Welcome to Sideline Moves, Insider Sport’s weekly roundup spotlighting the key moves shaping the business of sport.
Every Friday, we bring you the latest executive appointments, strategic hires, boardroom shifts and behind-the-scenes deals from across the global sports industry – all in one place.
Manchester City appoint Maresca as Guardiola’s successor
Manchester City appointed Enzo Maresca as their new manager on Monday 29 June, ending the search that began when Pep Guardiola stepped down in May after a decade at the Etihad.
Maresca has signed a three-year contract running to 2029. City agreed a compensation package with Chelsea worth more than £17m to release the 46-year-old, who left Stamford Bridge on 1 January and had been out of work since.
The Italian returns to Manchester City for a third spell. He served as Guardiola’s assistant during the 2022-23 treble season and previously led the club’s elite development squad. He described the chance to manage the side as “a brilliant opportunity”, citing the club’s structure and stability.
City chairman Khaldoon Al Mubarak framed the appointment as continuity rather than a break, and BBC Sport reported that Guardiola had knowledge of the decision before it was finalised. Chelsea, meanwhile, marked the confirmation with a statement setting out its version of Maresca’s mid-season departure.

LFP Media names Bramly to run French football’s commercial arm
LFP Media, the commercial subsidiary of France’s Ligue de Football Professionnel, has appointed Olivier Bramly as CEO.
Bramly, 51, succeeds Nicolas de Tavernost, who left in February and has since become chairman of the board at Stade Rennais. Director General Martin Aurenche departed the same month.
The selection ran through LFP President Vincent Labrune, three club presidents – Olivier Létang (Lille), Marc Keller (Strasbourg) and Waldemar Kita (Nantes) – and CVC Capital Partners, which holds 13% of LFP Media after investing €1.5bn in French football. L’Équipe reported the decision was unanimous, despite differing views during the process.
Bramly arrives from Evision in the Middle East, where he led media and entertainment operations. He spent 15 years at Eurosport from 1999 and ran Fox International Channels for France and francophone territories from 2015. His immediate task is the distribution of Ligue 1+, the league’s in-house platform now holding worldwide rights to Ligue 1 and Ligue 3, against a backdrop of years of media-rights turmoil involving beIN Sports, Canal+ and DAZN. His contract is still to be finalised, with his start expected immediately afterwards.
Black Knight completes Exeter Chiefs takeover
Black Knight Rugby completed its takeover of Exeter Chiefs on 30 June, buying 100% of Exeter Rugby Group Ltd and taking Bill Foley‘s Cannae Holdings into rugby union for the first time.
The purchase followed a members’ vote and a 60-day due diligence process. It ends chairman and CEO Tony Rowe‘s long-running personal financial backing of the Gallagher PREM club, which he carried from the second tier to English and European champions.

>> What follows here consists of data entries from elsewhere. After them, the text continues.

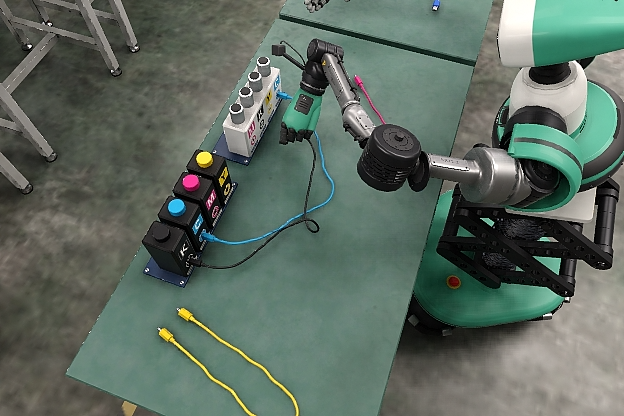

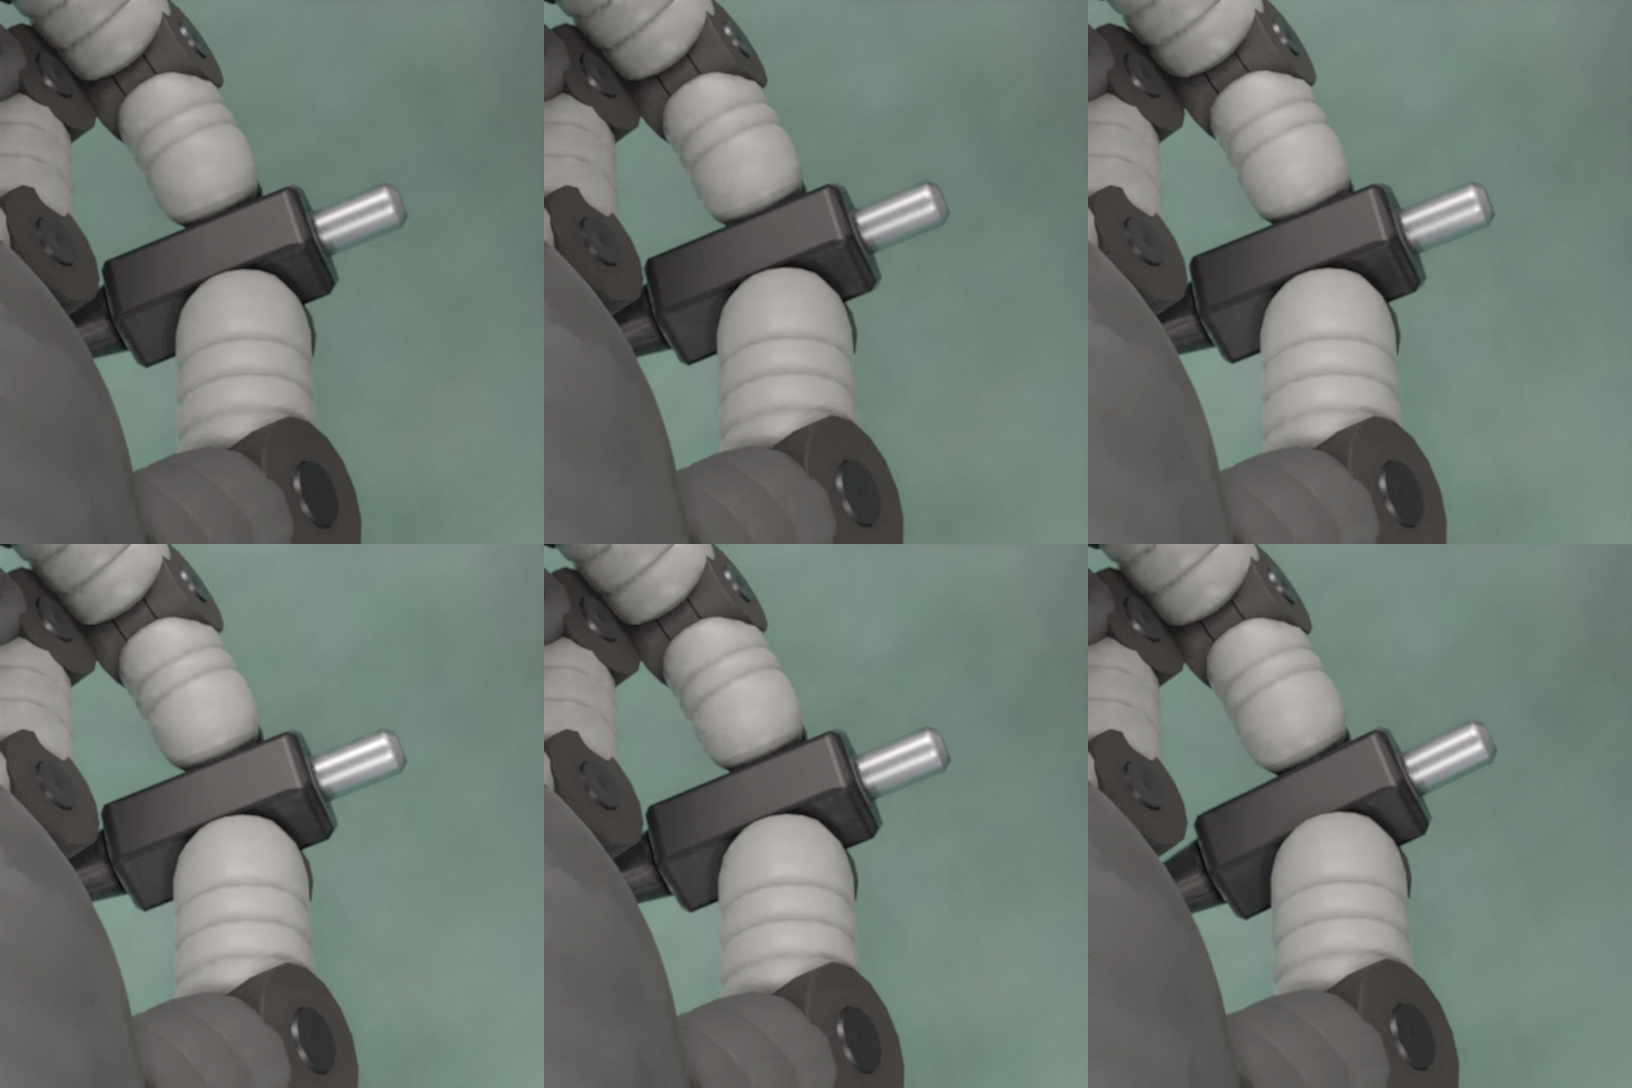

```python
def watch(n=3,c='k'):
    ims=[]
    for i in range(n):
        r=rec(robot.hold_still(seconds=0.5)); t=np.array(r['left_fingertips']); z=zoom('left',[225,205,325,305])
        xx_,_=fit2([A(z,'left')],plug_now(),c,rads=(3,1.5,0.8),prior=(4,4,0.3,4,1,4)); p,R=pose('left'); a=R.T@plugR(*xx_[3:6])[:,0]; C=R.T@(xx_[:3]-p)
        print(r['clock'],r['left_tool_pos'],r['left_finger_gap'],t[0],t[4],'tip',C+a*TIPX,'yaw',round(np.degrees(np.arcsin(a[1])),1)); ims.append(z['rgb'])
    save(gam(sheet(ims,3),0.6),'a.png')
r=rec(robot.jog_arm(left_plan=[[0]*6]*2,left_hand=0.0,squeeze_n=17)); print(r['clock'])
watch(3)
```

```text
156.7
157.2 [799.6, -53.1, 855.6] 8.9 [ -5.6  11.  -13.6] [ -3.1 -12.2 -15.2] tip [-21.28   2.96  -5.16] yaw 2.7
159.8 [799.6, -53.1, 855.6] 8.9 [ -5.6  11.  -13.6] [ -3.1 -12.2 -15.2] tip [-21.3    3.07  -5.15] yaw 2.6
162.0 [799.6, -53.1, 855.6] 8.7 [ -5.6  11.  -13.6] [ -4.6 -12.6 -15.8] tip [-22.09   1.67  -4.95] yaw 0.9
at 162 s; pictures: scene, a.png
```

Rowe stays on as chief executive and joins a three-person executive board alongside Foley and Cannae CEO Ryan Caswell. The deal covers the full programme at Sandy Park, including the academy and the Exeter Chiefs Women side in PWR.

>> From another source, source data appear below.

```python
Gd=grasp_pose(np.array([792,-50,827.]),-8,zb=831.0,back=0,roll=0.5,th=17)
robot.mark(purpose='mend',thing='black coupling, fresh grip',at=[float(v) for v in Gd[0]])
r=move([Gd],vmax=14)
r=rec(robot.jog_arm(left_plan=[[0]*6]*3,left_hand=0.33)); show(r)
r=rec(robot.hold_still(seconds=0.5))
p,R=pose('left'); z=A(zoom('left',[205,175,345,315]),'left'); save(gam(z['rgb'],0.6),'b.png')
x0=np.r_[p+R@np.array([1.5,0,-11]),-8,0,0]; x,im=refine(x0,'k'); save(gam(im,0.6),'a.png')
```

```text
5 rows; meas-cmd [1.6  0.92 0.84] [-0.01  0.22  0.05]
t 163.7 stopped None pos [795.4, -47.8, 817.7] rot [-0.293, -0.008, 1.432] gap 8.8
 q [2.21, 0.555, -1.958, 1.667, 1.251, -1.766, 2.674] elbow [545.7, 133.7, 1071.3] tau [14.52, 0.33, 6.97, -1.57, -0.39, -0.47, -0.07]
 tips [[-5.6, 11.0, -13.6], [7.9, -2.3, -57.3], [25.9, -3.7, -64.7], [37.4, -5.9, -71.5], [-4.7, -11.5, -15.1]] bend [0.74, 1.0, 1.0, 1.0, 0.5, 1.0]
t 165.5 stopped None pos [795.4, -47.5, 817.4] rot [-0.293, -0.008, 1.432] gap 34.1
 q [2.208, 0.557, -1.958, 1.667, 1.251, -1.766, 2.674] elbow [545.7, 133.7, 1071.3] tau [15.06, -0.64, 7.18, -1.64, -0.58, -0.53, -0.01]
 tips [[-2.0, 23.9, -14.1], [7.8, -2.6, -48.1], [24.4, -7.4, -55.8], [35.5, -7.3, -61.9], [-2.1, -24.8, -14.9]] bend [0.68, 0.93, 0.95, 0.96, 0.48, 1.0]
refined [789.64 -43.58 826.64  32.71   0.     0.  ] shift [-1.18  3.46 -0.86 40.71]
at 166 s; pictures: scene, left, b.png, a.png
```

Exeter joins a portfolio that already includes AFC Bournemouth, FC Lorient, Moreirense, Auckland FC and the NHL’s Vegas Golden Knights. RFU CEO Bill Sweeney and PREM Rugby CEO Simon Massie-Taylor both cast the arrival as a signal of where the English club game is heading, after Red Bull‘s purchase of Newcastle and James Dyson‘s stake in Bath.

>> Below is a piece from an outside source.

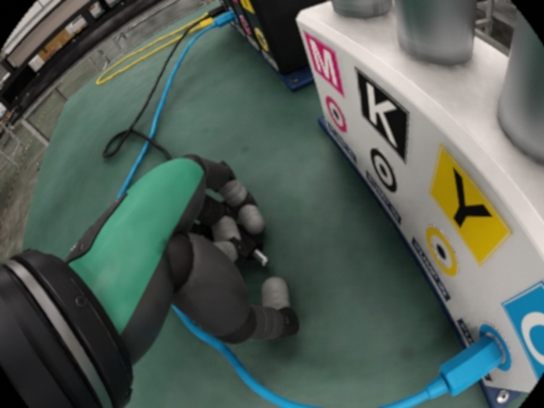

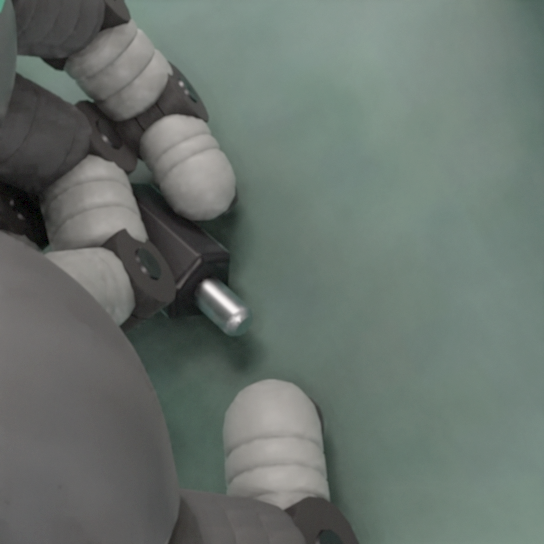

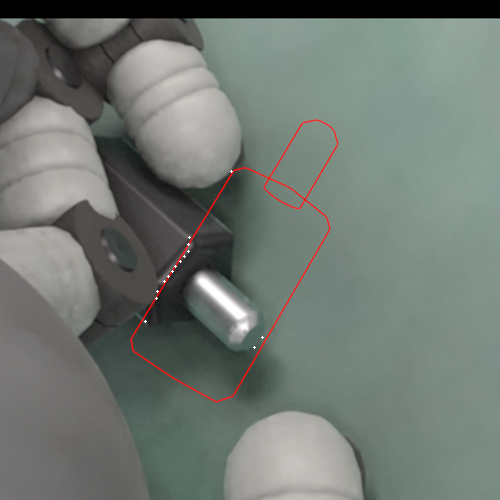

British Cycling installs Gibbons as interim CEO with Dutton off to the BOA
British Cycling has appointed board member Lee Gibbons as interim CEO, effective Monday 13 July, as Jon Dutton leaves to become chief executive of the British Olympic Association.
Gibbons has sat on the British Cycling board since December 2023 and spent nine years running adidas’s sports marketing division. He holds the role until a permanent chief executive – recruitment for which is in its final stages – is in post. The governing body said a new board chair will be announced soon.
Dutton, British Cycling’s CEO since April 2023, was named BOA chief executive in January, succeeding Andy Anson. He led the body through the Paris 2024 Games, where Great Britain’s riders won 11 medals, and oversaw the 2024 strategy launch, the Lloyds lead-partner deal, and the late-2025 launch of commercial arm British Cycling Ventures, which is pursuing private-equity investment – a process the incoming CEO will inherit.

Snapshot Moves
- Nottingham Forest confirmed Vítor Pereira‘s exit on 2 July, with former Crystal Palace boss Oliver Glasner agreeing terms to become Evangelos Marinakis‘s fifth head coach in under 12 months.
- Rotherham United appointed Alex Bruce as head coach on a deal to 2028, working under head of football Steve McClaren after the club’s relegation to League Two.